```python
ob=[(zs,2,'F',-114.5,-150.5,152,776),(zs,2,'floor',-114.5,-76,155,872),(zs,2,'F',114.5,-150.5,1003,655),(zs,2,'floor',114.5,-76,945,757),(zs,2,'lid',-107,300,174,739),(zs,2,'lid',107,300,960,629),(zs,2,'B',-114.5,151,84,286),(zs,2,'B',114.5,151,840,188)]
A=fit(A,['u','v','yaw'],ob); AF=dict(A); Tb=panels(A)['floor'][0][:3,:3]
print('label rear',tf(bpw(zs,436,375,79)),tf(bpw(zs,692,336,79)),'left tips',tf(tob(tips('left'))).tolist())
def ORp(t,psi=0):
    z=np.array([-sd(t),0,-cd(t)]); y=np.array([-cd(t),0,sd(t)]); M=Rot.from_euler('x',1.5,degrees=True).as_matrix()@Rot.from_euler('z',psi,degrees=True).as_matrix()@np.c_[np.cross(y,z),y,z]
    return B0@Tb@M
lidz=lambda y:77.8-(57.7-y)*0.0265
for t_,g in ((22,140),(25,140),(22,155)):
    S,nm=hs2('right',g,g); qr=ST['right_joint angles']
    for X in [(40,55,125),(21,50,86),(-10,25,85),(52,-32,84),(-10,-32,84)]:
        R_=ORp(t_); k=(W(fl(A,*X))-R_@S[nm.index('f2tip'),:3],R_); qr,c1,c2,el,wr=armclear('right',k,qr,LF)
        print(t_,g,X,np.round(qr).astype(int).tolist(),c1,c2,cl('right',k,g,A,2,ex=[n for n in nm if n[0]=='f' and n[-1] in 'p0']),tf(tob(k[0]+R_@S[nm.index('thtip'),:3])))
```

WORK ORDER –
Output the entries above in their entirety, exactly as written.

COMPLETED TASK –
```python
ob=[(zs,2,'F',-114.5,-150.5,152,776),(zs,2,'floor',-114.5,-76,155,872),(zs,2,'F',114.5,-150.5,1003,655),(zs,2,'floor',114.5,-76,945,757),(zs,2,'lid',-107,300,174,739),(zs,2,'lid',107,300,960,629),(zs,2,'B',-114.5,151,84,286),(zs,2,'B',114.5,151,840,188)]
A=fit(A,['u','v','yaw'],ob); AF=dict(A); Tb=panels(A)['floor'][0][:3,:3]
print('label rear',tf(bpw(zs,436,375,79)),tf(bpw(zs,692,336,79)),'left tips',tf(tob(tips('left'))).tolist())
def ORp(t,psi=0):
    z=np.array([-sd(t),0,-cd(t)]); y=np.array([-cd(t),0,sd(t)]); M=Rot.from_euler('x',1.5,degrees=True).as_matrix()@Rot.from_euler('z',psi,degrees=True).as_matrix()@np.c_[np.cross(y,z),y,z]
    return B0@Tb@M
lidz=lambda y:77.8-(57.7-y)*0.0265
for t_,g in ((22,140),(25,140),(22,155)):
    S,nm=hs2('right',g,g); qr=ST['right_joint angles']
    for X in [(40,55,125),(21,50,86),(-10,25,85),(52,-32,84),(-10,-32,84)]:
        R_=ORp(t_); k=(W(fl(A,*X))-R_@S[nm.index('f2tip'),:3],R_); qr,c1,c2,el,wr=armclear('right',k,qr,LF)
        print(t_,g,X,np.round(qr).astype(int).tolist(),c1,c2,cl('right',k,g,A,2,ex=[n for n in nm if n[0]=='f' and n[-1] in 'p0']),tf(tob(k[0]+R_@S[nm.index('thtip'),:3])))
```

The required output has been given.